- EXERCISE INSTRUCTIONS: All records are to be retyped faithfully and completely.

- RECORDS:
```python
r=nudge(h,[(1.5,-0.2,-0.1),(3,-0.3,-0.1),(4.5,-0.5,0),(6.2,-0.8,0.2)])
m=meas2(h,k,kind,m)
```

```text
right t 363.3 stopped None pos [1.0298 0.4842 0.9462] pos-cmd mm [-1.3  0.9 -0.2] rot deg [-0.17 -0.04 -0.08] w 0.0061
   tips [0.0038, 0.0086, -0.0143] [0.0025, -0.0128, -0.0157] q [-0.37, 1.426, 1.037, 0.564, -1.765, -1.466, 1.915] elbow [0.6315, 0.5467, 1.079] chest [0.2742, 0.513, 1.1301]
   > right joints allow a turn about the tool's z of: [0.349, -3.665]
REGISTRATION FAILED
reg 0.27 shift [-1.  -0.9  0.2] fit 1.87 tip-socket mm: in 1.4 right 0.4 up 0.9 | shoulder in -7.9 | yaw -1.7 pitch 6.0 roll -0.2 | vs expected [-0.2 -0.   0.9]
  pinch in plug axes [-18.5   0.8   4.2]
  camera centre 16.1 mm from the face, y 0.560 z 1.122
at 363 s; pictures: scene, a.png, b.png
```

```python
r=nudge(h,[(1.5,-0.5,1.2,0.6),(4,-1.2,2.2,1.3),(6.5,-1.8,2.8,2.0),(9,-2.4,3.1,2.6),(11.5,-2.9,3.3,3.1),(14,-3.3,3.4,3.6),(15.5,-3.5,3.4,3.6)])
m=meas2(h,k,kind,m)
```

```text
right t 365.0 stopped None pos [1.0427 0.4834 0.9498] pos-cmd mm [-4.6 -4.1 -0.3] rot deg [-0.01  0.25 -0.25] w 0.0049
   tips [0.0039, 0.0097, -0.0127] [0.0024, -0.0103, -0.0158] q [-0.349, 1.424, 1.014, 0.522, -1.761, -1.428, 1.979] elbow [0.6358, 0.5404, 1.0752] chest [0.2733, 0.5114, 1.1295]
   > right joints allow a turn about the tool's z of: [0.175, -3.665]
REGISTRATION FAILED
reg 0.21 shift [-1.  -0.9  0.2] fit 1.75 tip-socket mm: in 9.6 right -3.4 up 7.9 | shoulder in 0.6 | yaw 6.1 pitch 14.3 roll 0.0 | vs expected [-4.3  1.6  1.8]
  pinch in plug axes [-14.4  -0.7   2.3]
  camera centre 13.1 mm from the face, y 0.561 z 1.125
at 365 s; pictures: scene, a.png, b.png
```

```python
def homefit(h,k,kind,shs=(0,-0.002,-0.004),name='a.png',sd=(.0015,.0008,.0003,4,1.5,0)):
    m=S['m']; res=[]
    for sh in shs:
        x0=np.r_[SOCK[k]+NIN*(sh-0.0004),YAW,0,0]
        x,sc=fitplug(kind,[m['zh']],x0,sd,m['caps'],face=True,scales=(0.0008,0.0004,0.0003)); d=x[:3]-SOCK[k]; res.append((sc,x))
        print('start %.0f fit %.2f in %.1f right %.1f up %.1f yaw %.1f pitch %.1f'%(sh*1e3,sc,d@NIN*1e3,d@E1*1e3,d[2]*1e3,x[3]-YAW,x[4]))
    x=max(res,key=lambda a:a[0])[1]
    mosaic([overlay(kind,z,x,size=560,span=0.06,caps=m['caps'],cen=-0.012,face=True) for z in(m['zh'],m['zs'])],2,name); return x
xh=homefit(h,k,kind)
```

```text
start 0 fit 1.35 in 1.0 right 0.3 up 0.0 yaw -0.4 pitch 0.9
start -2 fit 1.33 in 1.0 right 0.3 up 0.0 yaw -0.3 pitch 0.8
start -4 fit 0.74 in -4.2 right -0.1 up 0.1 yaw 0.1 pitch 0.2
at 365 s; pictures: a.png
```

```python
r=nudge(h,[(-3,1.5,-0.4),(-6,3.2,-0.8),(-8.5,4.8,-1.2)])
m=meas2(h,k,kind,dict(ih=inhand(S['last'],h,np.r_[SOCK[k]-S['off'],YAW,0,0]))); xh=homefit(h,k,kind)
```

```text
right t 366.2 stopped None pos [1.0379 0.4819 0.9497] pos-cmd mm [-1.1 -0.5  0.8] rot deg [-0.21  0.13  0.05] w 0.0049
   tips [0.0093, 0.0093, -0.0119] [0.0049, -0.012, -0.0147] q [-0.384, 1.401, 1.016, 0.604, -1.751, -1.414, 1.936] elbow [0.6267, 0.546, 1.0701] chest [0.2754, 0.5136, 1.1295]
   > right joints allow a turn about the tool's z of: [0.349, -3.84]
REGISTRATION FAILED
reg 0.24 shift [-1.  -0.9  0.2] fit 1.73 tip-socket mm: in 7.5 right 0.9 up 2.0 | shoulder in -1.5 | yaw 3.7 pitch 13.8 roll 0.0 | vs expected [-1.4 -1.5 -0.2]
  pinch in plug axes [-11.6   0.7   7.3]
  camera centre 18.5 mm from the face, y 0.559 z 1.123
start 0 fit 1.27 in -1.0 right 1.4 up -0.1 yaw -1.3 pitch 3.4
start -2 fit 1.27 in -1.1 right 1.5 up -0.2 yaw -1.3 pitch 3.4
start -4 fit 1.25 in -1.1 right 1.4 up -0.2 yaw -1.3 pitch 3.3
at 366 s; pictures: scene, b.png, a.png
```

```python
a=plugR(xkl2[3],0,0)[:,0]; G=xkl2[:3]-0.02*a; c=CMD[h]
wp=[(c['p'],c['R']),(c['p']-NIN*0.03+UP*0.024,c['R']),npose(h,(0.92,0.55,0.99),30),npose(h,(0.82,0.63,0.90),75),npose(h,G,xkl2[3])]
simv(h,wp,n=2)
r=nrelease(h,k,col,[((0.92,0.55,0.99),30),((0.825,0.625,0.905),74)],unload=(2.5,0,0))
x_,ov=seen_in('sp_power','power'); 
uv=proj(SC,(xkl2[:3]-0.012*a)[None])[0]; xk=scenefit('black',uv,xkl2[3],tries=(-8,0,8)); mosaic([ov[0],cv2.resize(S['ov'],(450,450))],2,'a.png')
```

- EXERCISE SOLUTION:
```python
r=nudge(h,[(1.5,-0.2,-0.1),(3,-0.3,-0.1),(4.5,-0.5,0),(6.2,-0.8,0.2)])
m=meas2(h,k,kind,m)
```

```text
right t 363.3 stopped None pos [1.0298 0.4842 0.9462] pos-cmd mm [-1.3  0.9 -0.2] rot deg [-0.17 -0.04 -0.08] w 0.0061
   tips [0.0038, 0.0086, -0.0143] [0.0025, -0.0128, -0.0157] q [-0.37, 1.426, 1.037, 0.564, -1.765, -1.466, 1.915] elbow [0.6315, 0.5467, 1.079] chest [0.2742, 0.513, 1.1301]
   > right joints allow a turn about the tool's z of: [0.349, -3.665]
REGISTRATION FAILED
reg 0.27 shift [-1.  -0.9  0.2] fit 1.87 tip-socket mm: in 1.4 right 0.4 up 0.9 | shoulder in -7.9 | yaw -1.7 pitch 6.0 roll -0.2 | vs expected [-0.2 -0.   0.9]
  pinch in plug axes [-18.5   0.8   4.2]
  camera centre 16.1 mm from the face, y 0.560 z 1.122
at 363 s; pictures: scene, a.png, b.png
```

```python
r=nudge(h,[(1.5,-0.5,1.2,0.6),(4,-1.2,2.2,1.3),(6.5,-1.8,2.8,2.0),(9,-2.4,3.1,2.6),(11.5,-2.9,3.3,3.1),(14,-3.3,3.4,3.6),(15.5,-3.5,3.4,3.6)])
m=meas2(h,k,kind,m)
```

```text
right t 365.0 stopped None pos [1.0427 0.4834 0.9498] pos-cmd mm [-4.6 -4.1 -0.3] rot deg [-0.01  0.25 -0.25] w 0.0049
   tips [0.0039, 0.0097, -0.0127] [0.0024, -0.0103, -0.0158] q [-0.349, 1.424, 1.014, 0.522, -1.761, -1.428, 1.979] elbow [0.6358, 0.5404, 1.0752] chest [0.2733, 0.5114, 1.1295]
   > right joints allow a turn about the tool's z of: [0.175, -3.665]
REGISTRATION FAILED
reg 0.21 shift [-1.  -0.9  0.2] fit 1.75 tip-socket mm: in 9.6 right -3.4 up 7.9 | shoulder in 0.6 | yaw 6.1 pitch 14.3 roll 0.0 | vs expected [-4.3  1.6  1.8]
  pinch in plug axes [-14.4  -0.7   2.3]
  camera centre 13.1 mm from the face, y 0.561 z 1.125
at 365 s; pictures: scene, a.png, b.png
```

```python
def homefit(h,k,kind,shs=(0,-0.002,-0.004),name='a.png',sd=(.0015,.0008,.0003,4,1.5,0)):
    m=S['m']; res=[]
    for sh in shs:
        x0=np.r_[SOCK[k]+NIN*(sh-0.0004),YAW,0,0]
        x,sc=fitplug(kind,[m['zh']],x0,sd,m['caps'],face=True,scales=(0.0008,0.0004,0.0003)); d=x[:3]-SOCK[k]; res.append((sc,x))
        print('start %.0f fit %.2f in %.1f right %.1f up %.1f yaw %.1f pitch %.1f'%(sh*1e3,sc,d@NIN*1e3,d@E1*1e3,d[2]*1e3,x[3]-YAW,x[4]))
    x=max(res,key=lambda a:a[0])[1]
    mosaic([overlay(kind,z,x,size=560,span=0.06,caps=m['caps'],cen=-0.012,face=True) for z in(m['zh'],m['zs'])],2,name); return x
xh=homefit(h,k,kind)
```

```text
start 0 fit 1.35 in 1.0 right 0.3 up 0.0 yaw -0.4 pitch 0.9
start -2 fit 1.33 in 1.0 right 0.3 up 0.0 yaw -0.3 pitch 0.8
start -4 fit 0.74 in -4.2 right -0.1 up 0.1 yaw 0.1 pitch 0.2
at 365 s; pictures: a.png
```

```python
r=nudge(h,[(-3,1.5,-0.4),(-6,3.2,-0.8),(-8.5,4.8,-1.2)])
m=meas2(h,k,kind,dict(ih=inhand(S['last'],h,np.r_[SOCK[k]-S['off'],YAW,0,0]))); xh=homefit(h,k,kind)
```

```text
right t 366.2 stopped None pos [1.0379 0.4819 0.9497] pos-cmd mm [-1.1 -0.5  0.8] rot deg [-0.21  0.13  0.05] w 0.0049
   tips [0.0093, 0.0093, -0.0119] [0.0049, -0.012, -0.0147] q [-0.384, 1.401, 1.016, 0.604, -1.751, -1.414, 1.936] elbow [0.6267, 0.546, 1.0701] chest [0.2754, 0.5136, 1.1295]
   > right joints allow a turn about the tool's z of: [0.349, -3.84]
REGISTRATION FAILED
reg 0.24 shift [-1.  -0.9  0.2] fit 1.73 tip-socket mm: in 7.5 right 0.9 up 2.0 | shoulder in -1.5 | yaw 3.7 pitch 13.8 roll 0.0 | vs expected [-1.4 -1.5 -0.2]
  pinch in plug axes [-11.6   0.7   7.3]
  camera centre 18.5 mm from the face, y 0.559 z 1.123
start 0 fit 1.27 in -1.0 right 1.4 up -0.1 yaw -1.3 pitch 3.4
start -2 fit 1.27 in -1.1 right 1.5 up -0.2 yaw -1.3 pitch 3.4
start -4 fit 1.25 in -1.1 right 1.4 up -0.2 yaw -1.3 pitch 3.3
at 366 s; pictures: scene, b.png, a.png
```

```python
a=plugR(xkl2[3],0,0)[:,0]; G=xkl2[:3]-0.02*a; c=CMD[h]
wp=[(c['p'],c['R']),(c['p']-NIN*0.03+UP*0.024,c['R']),npose(h,(0.92,0.55,0.99),30),npose(h,(0.82,0.63,0.90),75),npose(h,G,xkl2[3])]
simv(h,wp,n=2)
r=nrelease(h,k,col,[((0.92,0.55,0.99),30),((0.825,0.625,0.905),74)],unload=(2.5,0,0))
x_,ov=seen_in('sp_power','power'); 
uv=proj(SC,(xkl2[:3]-0.012*a)[None])[0]; xk=scenefit('black',uv,xkl2[3],tries=(-8,0,8)); mosaic([ov[0],cv2.resize(S['ov'],(450,450))],2,'a.png')
```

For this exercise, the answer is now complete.